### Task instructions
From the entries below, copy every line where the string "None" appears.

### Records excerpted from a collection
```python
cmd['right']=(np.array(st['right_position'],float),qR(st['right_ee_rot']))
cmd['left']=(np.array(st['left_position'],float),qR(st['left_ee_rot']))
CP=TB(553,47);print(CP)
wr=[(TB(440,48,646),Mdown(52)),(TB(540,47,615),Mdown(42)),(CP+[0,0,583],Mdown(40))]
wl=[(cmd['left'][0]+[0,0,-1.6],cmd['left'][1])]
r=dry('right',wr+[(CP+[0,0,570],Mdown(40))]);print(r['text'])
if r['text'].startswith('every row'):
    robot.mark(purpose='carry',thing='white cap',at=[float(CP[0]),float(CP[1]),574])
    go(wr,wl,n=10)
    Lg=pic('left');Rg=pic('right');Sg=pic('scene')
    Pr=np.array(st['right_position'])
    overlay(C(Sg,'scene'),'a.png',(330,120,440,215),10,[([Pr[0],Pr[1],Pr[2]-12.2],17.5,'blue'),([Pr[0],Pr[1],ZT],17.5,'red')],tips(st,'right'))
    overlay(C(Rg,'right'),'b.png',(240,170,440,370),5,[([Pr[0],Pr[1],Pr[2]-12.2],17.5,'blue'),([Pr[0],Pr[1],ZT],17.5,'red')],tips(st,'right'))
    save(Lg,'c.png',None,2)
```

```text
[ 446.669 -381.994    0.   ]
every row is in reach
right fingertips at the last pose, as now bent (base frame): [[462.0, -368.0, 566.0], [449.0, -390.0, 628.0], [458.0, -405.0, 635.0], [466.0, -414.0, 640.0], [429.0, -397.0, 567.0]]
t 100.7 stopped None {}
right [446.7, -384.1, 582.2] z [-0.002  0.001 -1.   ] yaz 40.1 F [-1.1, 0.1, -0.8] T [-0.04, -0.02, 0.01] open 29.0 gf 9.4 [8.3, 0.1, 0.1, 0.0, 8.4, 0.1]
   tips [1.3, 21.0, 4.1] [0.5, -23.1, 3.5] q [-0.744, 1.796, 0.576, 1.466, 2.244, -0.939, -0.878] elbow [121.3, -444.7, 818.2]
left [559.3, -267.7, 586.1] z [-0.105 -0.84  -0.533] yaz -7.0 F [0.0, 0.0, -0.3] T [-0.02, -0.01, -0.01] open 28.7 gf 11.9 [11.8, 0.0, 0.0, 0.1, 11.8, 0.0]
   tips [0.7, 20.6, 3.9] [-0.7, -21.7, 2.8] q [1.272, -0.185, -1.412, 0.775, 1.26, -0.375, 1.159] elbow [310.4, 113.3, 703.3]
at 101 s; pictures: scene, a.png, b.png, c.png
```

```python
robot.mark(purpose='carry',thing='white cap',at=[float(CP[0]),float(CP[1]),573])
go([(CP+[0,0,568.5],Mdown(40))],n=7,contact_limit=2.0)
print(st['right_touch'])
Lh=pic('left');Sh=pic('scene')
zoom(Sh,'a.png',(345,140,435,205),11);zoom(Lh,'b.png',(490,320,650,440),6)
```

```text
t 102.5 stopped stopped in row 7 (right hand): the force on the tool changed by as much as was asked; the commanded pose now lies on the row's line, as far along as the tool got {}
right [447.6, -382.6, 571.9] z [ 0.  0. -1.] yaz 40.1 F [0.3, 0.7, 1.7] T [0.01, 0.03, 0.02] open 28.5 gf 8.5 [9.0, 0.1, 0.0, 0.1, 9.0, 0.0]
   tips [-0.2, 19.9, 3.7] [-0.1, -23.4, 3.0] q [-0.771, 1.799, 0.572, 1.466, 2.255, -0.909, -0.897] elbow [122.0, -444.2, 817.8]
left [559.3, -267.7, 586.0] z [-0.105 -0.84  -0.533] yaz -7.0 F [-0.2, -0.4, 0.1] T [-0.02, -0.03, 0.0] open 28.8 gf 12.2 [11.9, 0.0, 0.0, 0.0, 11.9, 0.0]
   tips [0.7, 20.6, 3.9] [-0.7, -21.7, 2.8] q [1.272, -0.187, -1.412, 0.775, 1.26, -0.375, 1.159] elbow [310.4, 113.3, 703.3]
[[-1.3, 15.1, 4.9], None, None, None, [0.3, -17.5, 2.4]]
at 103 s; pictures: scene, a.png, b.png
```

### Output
    save(Lg,'c.png',None,2)
t 100.7 stopped None {}
[[-1.3, 15.1, 4.9], None, None, None, [0.3, -17.5, 2.4]]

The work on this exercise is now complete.